Glossary
- Business Case
- An interaction a user has with the web application that has meaning in a business context. Could be as simple as viewing a single page, or as complicated as performing an entire transaction. In WPLoadTester this represents a series of HTTP transactions repeated by virtual users during a test. Also known as a test case.
- Cache
- The browser keeps a copy of recently requested resources so it doesn't have to ask the server again. This is what makes a graphics-heavy site — with the same menu bars and icons on every page — feel fast after the first load.
- Controller
- WPLoadTester runs in two modes: as the controller or as an engine. The controller is the GUI that records, edits, and executes tests. Only one controller can run on a network per license key.
- A small piece of text (typically under 1 KB) the web server asks the browser to store. The browser sends it back on every subsequent request to that server.

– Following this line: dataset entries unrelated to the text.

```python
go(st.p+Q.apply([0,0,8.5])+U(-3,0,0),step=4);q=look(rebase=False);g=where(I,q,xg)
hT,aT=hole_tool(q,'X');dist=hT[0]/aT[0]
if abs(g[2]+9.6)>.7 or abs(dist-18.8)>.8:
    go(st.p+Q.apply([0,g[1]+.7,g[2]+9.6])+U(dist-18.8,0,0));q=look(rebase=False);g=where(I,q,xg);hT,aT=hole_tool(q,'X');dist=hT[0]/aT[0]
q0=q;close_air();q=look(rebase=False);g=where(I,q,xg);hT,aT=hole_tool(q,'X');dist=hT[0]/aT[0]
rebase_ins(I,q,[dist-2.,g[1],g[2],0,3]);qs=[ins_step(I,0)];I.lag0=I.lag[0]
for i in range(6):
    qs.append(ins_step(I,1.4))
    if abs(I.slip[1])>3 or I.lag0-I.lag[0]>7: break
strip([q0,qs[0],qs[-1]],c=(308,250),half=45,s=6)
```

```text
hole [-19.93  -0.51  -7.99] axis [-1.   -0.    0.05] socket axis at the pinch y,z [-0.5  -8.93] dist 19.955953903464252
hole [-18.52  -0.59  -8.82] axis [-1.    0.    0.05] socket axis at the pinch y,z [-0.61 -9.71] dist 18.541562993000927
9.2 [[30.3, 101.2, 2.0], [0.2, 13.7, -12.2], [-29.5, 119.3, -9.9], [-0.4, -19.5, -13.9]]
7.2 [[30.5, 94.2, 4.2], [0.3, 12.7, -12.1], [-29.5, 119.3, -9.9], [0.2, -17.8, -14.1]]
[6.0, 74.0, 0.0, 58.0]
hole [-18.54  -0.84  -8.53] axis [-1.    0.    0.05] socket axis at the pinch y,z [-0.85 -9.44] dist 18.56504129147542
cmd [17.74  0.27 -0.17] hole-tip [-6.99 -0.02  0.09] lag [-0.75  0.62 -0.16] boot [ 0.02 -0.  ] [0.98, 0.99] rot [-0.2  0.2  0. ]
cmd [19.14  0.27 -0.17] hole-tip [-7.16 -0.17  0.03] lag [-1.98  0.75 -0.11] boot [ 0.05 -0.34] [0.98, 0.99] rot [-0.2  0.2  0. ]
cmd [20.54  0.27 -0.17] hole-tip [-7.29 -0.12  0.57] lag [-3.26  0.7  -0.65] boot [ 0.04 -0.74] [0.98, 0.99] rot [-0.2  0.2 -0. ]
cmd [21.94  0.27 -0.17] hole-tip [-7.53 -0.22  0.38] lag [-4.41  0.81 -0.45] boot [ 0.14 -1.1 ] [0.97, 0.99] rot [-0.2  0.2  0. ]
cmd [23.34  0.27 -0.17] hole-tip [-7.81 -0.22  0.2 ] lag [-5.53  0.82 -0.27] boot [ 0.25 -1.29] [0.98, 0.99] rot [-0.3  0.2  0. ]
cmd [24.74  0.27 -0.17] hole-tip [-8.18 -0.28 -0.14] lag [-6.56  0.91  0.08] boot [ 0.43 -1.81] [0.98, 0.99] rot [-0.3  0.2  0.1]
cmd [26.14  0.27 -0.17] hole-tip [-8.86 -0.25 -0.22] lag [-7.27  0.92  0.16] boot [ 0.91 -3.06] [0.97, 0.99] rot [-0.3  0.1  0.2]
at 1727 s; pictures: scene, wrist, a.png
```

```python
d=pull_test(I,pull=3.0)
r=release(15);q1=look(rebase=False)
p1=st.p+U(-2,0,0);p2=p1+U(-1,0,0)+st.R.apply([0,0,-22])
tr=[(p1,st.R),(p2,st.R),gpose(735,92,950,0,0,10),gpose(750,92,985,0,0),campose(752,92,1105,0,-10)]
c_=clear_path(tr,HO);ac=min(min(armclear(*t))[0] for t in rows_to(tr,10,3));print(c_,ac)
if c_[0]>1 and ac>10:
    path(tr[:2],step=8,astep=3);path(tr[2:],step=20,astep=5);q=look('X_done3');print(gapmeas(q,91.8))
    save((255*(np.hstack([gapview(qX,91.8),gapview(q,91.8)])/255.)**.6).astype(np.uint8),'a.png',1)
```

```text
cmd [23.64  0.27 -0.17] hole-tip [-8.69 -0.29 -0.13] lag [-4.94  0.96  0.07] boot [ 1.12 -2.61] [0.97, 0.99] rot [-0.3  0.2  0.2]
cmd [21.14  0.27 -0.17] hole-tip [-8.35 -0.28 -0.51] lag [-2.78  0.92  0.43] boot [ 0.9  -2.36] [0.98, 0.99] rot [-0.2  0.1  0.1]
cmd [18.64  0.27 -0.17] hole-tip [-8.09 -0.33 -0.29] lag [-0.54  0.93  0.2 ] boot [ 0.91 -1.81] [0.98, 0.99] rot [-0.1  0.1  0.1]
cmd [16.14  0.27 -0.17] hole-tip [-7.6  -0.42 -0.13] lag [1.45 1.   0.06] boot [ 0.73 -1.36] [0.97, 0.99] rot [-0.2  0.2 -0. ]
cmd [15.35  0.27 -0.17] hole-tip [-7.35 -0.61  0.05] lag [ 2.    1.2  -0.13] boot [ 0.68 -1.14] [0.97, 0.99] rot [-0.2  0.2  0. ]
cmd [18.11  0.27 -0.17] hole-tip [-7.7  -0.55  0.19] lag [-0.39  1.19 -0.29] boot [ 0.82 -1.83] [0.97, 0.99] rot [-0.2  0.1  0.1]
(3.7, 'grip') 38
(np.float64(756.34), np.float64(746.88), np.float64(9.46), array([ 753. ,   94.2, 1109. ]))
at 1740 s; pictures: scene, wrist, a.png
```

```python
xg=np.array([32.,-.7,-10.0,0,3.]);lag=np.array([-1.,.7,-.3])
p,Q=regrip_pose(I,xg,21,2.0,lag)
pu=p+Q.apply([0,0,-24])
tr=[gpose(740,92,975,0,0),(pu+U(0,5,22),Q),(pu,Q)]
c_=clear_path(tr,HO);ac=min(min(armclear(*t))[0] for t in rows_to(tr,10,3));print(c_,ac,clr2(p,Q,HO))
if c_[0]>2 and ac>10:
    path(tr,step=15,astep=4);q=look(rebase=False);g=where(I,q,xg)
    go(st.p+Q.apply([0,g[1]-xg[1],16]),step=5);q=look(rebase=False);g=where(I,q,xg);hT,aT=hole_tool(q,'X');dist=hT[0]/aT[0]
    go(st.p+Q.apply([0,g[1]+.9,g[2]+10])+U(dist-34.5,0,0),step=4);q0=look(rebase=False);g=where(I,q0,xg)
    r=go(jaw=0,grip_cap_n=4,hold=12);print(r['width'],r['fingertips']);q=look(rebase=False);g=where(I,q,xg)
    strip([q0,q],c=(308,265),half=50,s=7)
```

The most common method of session tracking.
- Delay Time
- Time between receipt of one URL and the request of the next. WPLoadTester records this while capturing a business case and uses it to accurately simulate user behavior during a test. Between a page and its first image, delay time is browser processing. Between the last image and the next page, it represents the user reading and deciding what to do next — that interval is called think time.
- Engine
- WPLoadTester can run as the controller or as an engine. In engine mode it presents a console interface and listens for commands from a controller, generating virtual users on demand. Many engines can serve one controller to generate massive load.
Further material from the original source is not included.